At 71, Hamann is a burly, bearded driver of a pickup truck that sports a “Steve King for Congress” koozie on the dashboard and an “America, Love it or Leave” decal on the rear window.

King, he said, is determined to halt unauthorized immigration.

“When you’re country is being invaded, you stop it with military power, and we’re not doing that,” Hamann warned.

King repeatedly has caused uproars over his unfiltered remarks.

“White nationalist, white supremacist, Western civilization — how did that language become offensive?” King asked the New York Times in January.

In 2018 King spoke the “Great Replacement” — a white supremacist conspiracy theory — to an Austrian publication.

Charlie MacNider, a retiree in the small town of Clear Lake who erected a Trump 2020 sign on his front gate, said he “reluctantly” supports King.

“He says stupid things (and) shares with the president a tendency to say things that don’t come out correctly,” MacNider acknowledged.

But he refused to accept that Trump’s or King’s rhetoric is fueling white nationalism.

“And nationalist feelings are not necessarily a bad thing,” he said.

District 4 is wide-open farmland, with few major urban centers and a demographic even whiter than the already overwhelmingly white state of Iowa.

It’s usually a safe seat for the Republican who runs for Congress, especially an incumbent, said Professor Tim Hagle of the University of Iowa.

King’s controversy may reach a breaking point, Hagle added, but he stressed that Trump’s and King’s rhetoric was being viewed differently across the political spectrum.

“Democrats have a pretty clear view (that the rhetoric is racist), while Republicans have a different perspective,” said Hagle.

– ‘We expect to win’ –

With Iowa the first in the nation to vote in the presidential nominations process, the state is under a bright political spotlight.

On Friday night all eyes were on District 4, as 20 Democratic presidential candidates including frontrunner Joe Biden piled into Clear Lake for a Democratic dinner.

As each took the stage to make their case, their campaign volunteers put on fierce and vocal displays of dancing and cheering for hours outside the venue, half a block from MacNider’s Trump sign.

King appears to be under threat, perhaps as never before.

Last year Democrat JD Scholten came within three points of defeating him, in a district where Republican voters heavily outweigh Democrats. He’s challenging King again in 2020.

“Last time we hoped to win. This time we expect to win,” Scholten, 39, said.

“We have 16 months to change those minds.”

Before facing Scholten, King needs to survive a primary featuring three fellow Republicans including Jeremy Taylor, supervisor of Woodbury County.

Taylor, 41, said he does not believe King is openly racist, but that he has been “unguarded” on how he speaks about race and culture.

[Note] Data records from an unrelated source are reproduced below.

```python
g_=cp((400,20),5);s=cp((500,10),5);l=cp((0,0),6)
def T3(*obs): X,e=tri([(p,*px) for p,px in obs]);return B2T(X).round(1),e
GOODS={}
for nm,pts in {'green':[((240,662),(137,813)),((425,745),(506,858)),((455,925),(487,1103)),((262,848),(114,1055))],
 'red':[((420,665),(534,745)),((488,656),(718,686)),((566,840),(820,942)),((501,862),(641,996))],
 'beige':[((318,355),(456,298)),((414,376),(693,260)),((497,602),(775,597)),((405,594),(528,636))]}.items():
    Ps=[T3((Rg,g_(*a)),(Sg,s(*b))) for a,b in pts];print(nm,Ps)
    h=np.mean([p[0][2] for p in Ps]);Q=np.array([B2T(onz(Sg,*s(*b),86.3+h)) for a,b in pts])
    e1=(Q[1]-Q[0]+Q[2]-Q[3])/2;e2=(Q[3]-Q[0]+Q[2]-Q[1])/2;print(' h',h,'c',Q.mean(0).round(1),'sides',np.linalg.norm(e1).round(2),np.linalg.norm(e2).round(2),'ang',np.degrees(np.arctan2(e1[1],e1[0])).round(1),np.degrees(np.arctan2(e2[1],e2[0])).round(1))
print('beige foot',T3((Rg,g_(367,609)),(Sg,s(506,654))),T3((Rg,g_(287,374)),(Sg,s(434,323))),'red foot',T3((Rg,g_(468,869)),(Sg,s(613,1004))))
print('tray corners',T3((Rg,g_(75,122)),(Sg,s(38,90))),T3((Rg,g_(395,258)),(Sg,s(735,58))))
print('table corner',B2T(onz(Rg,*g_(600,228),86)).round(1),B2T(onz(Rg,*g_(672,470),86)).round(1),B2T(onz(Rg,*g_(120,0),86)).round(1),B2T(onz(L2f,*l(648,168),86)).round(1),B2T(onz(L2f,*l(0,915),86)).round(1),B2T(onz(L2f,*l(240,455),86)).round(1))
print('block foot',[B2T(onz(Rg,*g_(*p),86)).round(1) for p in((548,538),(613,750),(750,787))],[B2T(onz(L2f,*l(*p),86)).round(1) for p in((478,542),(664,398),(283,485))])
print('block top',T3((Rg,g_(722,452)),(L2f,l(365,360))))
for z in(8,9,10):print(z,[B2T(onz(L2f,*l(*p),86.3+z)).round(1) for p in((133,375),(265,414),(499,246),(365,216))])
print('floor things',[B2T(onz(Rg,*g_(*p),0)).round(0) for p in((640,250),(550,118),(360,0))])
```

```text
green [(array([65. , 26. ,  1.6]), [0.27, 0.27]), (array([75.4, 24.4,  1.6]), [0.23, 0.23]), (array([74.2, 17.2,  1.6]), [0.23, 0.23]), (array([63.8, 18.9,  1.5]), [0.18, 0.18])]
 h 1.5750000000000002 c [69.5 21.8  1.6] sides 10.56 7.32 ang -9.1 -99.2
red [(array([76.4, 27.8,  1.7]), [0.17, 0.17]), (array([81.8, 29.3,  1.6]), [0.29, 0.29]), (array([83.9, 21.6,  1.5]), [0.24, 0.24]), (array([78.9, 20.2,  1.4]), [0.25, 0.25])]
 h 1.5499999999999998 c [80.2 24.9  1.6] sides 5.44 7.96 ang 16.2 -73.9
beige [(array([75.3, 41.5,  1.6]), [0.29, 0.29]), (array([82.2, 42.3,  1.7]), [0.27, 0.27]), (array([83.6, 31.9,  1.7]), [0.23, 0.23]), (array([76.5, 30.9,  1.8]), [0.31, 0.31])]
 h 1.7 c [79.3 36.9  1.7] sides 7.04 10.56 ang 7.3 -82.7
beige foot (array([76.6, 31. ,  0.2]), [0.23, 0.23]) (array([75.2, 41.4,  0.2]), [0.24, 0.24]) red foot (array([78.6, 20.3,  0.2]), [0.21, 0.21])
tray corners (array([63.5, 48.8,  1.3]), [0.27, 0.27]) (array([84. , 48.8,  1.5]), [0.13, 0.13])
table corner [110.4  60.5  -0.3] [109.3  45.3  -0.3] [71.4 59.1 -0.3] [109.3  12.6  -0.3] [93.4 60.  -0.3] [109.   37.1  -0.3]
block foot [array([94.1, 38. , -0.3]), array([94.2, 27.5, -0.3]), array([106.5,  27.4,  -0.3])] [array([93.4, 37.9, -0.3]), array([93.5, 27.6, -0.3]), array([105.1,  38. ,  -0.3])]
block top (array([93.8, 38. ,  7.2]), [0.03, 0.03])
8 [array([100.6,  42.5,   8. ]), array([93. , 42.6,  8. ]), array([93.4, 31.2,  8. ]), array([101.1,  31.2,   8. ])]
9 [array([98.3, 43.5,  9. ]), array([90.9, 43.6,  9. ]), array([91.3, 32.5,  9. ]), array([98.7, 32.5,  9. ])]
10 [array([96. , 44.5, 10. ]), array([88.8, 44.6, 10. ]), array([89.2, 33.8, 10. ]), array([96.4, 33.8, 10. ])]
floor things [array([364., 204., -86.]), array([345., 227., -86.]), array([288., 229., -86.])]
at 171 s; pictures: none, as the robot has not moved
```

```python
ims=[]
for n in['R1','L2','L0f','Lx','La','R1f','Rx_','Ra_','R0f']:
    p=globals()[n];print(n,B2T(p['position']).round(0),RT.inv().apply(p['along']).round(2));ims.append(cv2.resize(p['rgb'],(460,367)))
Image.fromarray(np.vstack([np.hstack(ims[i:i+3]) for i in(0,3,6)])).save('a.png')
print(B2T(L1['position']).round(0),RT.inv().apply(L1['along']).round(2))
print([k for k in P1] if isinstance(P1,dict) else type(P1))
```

“I think that there are times that Steve King has not been careful, and has committed unforced errors, and by doing so that’s hurt the conservative cause,” Taylor said.

Some Trump supporters quietly acknowledge concern about King and the president’s racial rhetoric.

One woman who voted for Trump in 2016, who did not want to be identified discussing sensitive political issues, expressed worry that Trump’s ugly tweets may indeed give license to racist behavior or language.